A standard in child and adolescent psychology and psychiatry, we utilized a multi-informant approach—youth and caregiver reports—to capture unique perspectives on youth psychological adjustment.22 Youth are likely to report more accurately on their internalizing states (i.e., depression and anxiety) while caregivers are considered more reliable reporters of youth externalizing behaviors.23 In contrast, caregivers are considered more reliable reporters of youth’s externalizing behaviors.23 PHACS psychologists administered the Behavior Assessment System for Children-Second Edition (BASC-2) every two years through independent interviews with youth and caregivers at the same visit.24 A standardized, validated and reliable multidimensional questionnaire, the BASC-2 contains two summary measures of interest. The Emotional Symptoms Index (ESI), a youth-reported summary measure, reflects emotional functioning by measuring social stress, anxiety, depression, sense of inadequacy, self-esteem, and self-reliance domains. The Behavioral Symptoms Index (BSI), a caregiver-reported summary measure, reflects caregiver perceptions of the youth’s behavior, including hyperactivity, aggression, depression, attention problems, atypicality, and withdrawal. Higher ESI and BSI scores indicate poorer emotional-behavioral functioning. T-score classifications are: <60 “Average Range,” 60–69 “At-Risk,” and >69 “Clinically Significant.”24 ESI or BSI assessments >85 were excluded as outliers.

Race/Ethnicity

Although race-based discrimination is not currently assessed, self-reported race was used as a proxy, allowing this analysis to inform future PHACS analyses on race-based discrimination. Caregivers reported their child’s race as Black/African American, White, Asian, American Indian, Multiracial, or Unknown. The following racial groups were excluded due to small subsets: American Indian (0.4%), Asian (0.9%), Multiracial (1.9%), and Unknown/not reported (4.3%). Caregivers also reported their child’s ethnicity (Hispanic/non-Hispanic). Four racial/ethnic subgroups were evaluated: White non-Hispanic, White Hispanic, Black non-Hispanic, and Black Hispanic.

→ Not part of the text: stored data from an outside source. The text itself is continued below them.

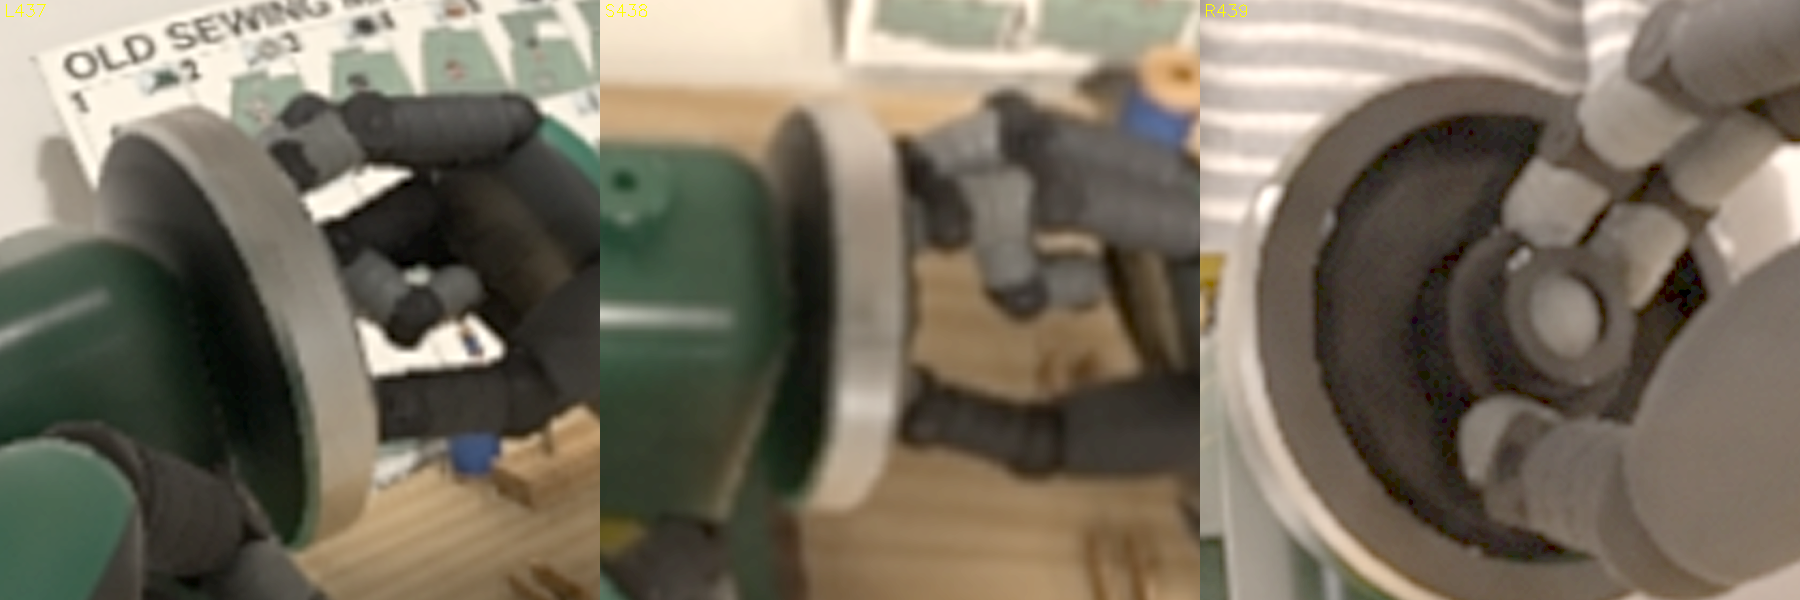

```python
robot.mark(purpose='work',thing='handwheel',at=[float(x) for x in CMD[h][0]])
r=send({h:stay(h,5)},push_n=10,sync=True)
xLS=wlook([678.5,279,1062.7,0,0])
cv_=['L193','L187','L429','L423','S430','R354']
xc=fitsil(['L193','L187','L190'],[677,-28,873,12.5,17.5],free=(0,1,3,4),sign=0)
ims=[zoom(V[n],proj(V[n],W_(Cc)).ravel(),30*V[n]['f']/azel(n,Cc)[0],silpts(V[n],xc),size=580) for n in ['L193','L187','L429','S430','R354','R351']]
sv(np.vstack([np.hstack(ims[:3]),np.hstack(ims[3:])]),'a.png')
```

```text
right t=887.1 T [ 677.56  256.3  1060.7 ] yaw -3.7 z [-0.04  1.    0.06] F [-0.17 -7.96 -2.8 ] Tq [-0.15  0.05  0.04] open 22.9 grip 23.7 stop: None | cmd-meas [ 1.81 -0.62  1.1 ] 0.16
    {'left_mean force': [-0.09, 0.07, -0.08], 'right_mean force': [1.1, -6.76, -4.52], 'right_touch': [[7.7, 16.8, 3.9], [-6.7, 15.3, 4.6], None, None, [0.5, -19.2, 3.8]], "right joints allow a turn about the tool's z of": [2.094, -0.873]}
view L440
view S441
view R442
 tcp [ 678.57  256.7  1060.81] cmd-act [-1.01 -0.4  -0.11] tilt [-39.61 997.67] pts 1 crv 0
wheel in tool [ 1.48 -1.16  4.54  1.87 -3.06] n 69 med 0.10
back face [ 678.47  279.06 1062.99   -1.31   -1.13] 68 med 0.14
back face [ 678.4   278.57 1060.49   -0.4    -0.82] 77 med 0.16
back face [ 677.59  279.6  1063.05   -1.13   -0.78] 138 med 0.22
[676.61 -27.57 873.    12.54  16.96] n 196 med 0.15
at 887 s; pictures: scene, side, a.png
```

Covariates and Potential Confounders

Demographic data were obtained through independently administered youth and caregiver interviews. Youth information included age at each study visit, biological sex, socioeconomic status (household income, caregiver education, and household density reported at study entry), and family structure (whether the biological mother was born in the US, whether the caregiver is the youth’s biological mother, change in primary caregiver during study follow-up, caregiver’s marital status, and geographic region of the enrollment site). Number of stressful life events experienced by the youth as measured by the Quality of Life Assessment25 at baseline also was included (i.e., caregiver lost job, death of a family member, caregiver went to jail). Caregiver information included HIV status and positive screen from the initial Client Diagnostic Questionnaire (CDQ) for any psychiatric disorder including: depression, panic attacks, Generalized Anxiety Disorder (GAD), alcohol abuse, substance abuse, trauma, or any psychiatric condition, obtained from the earliest assessment.26,27 Of the 600 caregivers in the sample, 219 (37%) were biological mothers. These SDOH were considered as potential confounders. Less than 5% of youth were missing SDOH information except for family structure variables (≤16%) and caregiver health variables (≤14%, not evaluated); missing indicators were used for these measures.

Statistical Methods

To summarize emotional-behavioral functioning, two longitudinal approaches were implemented: a traditional mixed effects model, and a novel group-based trajectory model (GBTM). These two complimentary approaches allow a robust investigation of potential race-based disparities in emotional-behavioral functioning over time.

Mixed Effects Models

We fit mixed effects models to evaluate whether mean ESI and BSI T-scores differed across the 4 racial/ethnic groups as youth transitioned through adolescence. To allow a potential non-linear relationship of T-scores with age, we included squared terms for age. We also evaluated possible effect modification of racial/ethnic associations by HIV status using stratified analyses. Models included a random effect for each youth to account for correlation in repeated assessments. An exponential spatial correlation structure with a nugget effect,2830 was utilized.

Initial ESI and BSI models were fit adjusting for youth age (centered at mean age at first assessment = 11.6 years), HIV status, and sex. We included interactions of racial/ethnic group with age, age2, and HIV status. Final models additionally included any SDOH that changed any of the racial/ethnic group estimates by >10%. Mixed effects model results were used to generate predicted trajectories for mean emotional-behavioral functioning by racial/ethnic group and HIV status. Contrasts of least-square means were used to test pairwise differences in emotional-behavioral functioning across the four racial/ethnic groups at each age.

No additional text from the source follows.